Moment of Inertia Problem: Perpendicular Axes THM

[ultimateceej]

[SOLVED] Moment of Inertia Problem: Perpendicular Axes THM

Homework Statement

First, the problem asked us to basically prove the Perp. Axes Thm and then use it to prove that the MoI of a thin, uniform square sheet with mass M and side L through ANY axis in its plane is equal to 1/2 M L^2

Homework Equations

The moment of inertia for a square sheet of a perpendicular axis through its center of mass is 1/6 M L^2

The Attempt at a Solution

First, I tried to simply say that I_x is perp. to I_y and that their sum is I_o which is equal to 1/6 M L^2 (above). And since the square is uniform, I_x = I_y = 1/2 I_o but this gave me I_x = 1/12 M L^2. Is it possible that the book has a misprint? How is it possible for the moments of inertia of an axis in the plane to be 3 times the MoI through the center of mass?

 

[ultimateceej]

Nevermind, physics teacher confirms the the typo.

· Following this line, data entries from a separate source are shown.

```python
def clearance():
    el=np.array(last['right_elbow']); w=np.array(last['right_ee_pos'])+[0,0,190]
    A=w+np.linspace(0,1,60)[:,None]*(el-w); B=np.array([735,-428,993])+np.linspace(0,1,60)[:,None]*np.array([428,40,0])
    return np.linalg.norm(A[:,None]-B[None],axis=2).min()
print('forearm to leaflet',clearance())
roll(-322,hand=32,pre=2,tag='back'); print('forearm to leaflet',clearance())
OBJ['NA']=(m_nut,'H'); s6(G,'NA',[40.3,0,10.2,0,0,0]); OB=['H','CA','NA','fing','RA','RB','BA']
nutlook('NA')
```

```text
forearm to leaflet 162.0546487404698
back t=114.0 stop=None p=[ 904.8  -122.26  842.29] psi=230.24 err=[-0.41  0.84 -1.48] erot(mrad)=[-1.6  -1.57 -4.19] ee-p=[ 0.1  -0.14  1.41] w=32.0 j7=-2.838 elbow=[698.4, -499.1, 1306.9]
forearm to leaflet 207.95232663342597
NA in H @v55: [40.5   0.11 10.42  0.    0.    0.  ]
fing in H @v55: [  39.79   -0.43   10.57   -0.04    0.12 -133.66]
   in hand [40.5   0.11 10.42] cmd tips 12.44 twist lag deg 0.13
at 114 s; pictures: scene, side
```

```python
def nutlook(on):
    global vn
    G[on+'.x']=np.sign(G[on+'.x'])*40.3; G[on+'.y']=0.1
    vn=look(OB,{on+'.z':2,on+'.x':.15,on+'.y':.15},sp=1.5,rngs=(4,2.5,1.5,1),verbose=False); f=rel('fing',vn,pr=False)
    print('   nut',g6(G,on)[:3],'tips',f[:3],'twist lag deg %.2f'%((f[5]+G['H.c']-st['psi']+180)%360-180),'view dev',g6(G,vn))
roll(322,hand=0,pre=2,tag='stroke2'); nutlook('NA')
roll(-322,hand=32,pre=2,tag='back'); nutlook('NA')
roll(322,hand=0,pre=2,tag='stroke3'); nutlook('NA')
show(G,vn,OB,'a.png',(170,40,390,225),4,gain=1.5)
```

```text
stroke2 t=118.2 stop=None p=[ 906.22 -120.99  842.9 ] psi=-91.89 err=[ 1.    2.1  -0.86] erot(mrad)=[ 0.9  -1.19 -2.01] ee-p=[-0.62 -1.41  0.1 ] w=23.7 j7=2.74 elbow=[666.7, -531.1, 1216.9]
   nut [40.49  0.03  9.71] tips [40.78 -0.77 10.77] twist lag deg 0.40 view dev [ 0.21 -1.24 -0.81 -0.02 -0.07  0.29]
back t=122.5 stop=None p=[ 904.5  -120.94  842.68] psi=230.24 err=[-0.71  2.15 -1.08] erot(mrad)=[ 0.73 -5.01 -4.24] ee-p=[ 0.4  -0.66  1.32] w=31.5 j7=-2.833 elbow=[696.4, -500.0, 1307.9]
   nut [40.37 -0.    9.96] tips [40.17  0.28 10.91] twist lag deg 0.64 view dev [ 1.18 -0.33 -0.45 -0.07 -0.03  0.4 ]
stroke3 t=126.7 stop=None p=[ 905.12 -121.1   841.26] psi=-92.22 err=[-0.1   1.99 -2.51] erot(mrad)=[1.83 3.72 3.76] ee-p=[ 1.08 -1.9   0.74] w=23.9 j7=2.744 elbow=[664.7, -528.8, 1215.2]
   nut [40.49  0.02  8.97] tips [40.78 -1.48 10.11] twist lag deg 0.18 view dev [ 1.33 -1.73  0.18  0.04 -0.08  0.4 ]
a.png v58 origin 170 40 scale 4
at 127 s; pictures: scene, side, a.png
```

The correct answer is what I got, I_x = 1/12 M L^2

 

[Moetasim]

The Perpendicular Axes Theorem states that the moment of inertia for a planar object through any axis perpendicular to the plane is equal to the sum of the moments of inertia about two perpendicular axes lying in the plane and intersecting at the given axis. This theorem is useful in simplifying the calculation of moments of inertia for complex shapes.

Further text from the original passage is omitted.